Bornlukky13 I believe that at this point all there is to do is pray about the situation. I can't say if you are or not because I am not a doctor nor am I there. But I do know that GOD will take care of that situation and that everything happens for a reason. I know I spoke before about my own situation and not knowing. Well of course when I went to the doctor to find out what was going on I was made to take a urine test (like I hadn't done that and told that idiot.) Even with my history she would not give me a pelvic exam. She went by the urine test and told me well no your not pregnant. Still wouldn't believe it because as you women have said before, I know my body and I know when something is different. I have two children already so I am not an idiot.

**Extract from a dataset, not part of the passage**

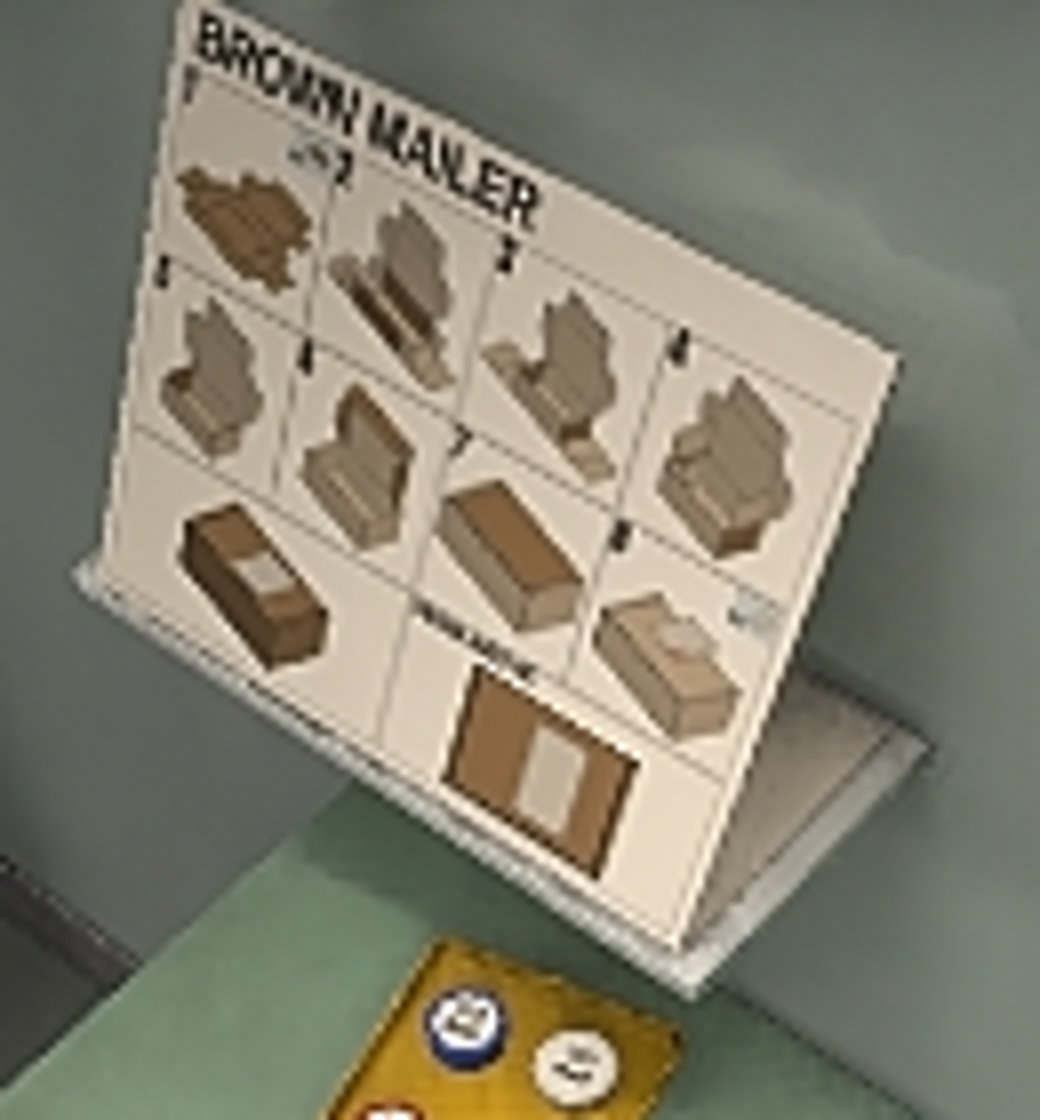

Unfortunately it was confirmed last Thursday and Friday because I miscarried at what would have been 8 weeks. I was and still am furious. Needless to say I will not be seeing that quack anymore. I pray that your situation gets the happy result that we all want to hear.

 

Bornlukky13 - December 13

I'm so sorry you miscarried... As you said, I have also had 2 children... It's ridiculous , if it hadn't been for my GP I wouldn't have gotten a pelvic exam nor an ultrasound :(... I pray constantly for some kind of resolution... I was never trying to have another child, so AF would even be a resolution :\ I only don't want the resolution to be a miscarriage :((( thank you for your thoughts and prayers...

 

wishingforababy - December 13

Dbozeman, I am sorry to hear about the miscarriage. Ok since I cannot talk to anyone else I have to vent somewhere! I called my doctor yesterday to let them know I have missed a second month and the nurse finally called me back late yesterday and told me she would call me in some med that would make my AF come. I told her before we did that I wanted more testing done. She then tells me I am more than welcome to come into the lab and have another blood test done then she will call me in some meds. No exam or anything, I am so frustrated I know something is happening. If I am not pregnant then what is it, could it be a cysts? Well after crying for a little bit, I called my family doctor’s office and explained to my doctors nurse which is also married to my husband’s cousin what was going on and she is going to get me set up for an ultrasound Thursday. So I hope they can help me find out what is going on. I just hate when they treat you like you are crazy and you don’t know what you are talking about. Sorry for all the rambling but I had to get it off my chest before I have another day of crying because I am so frustrated.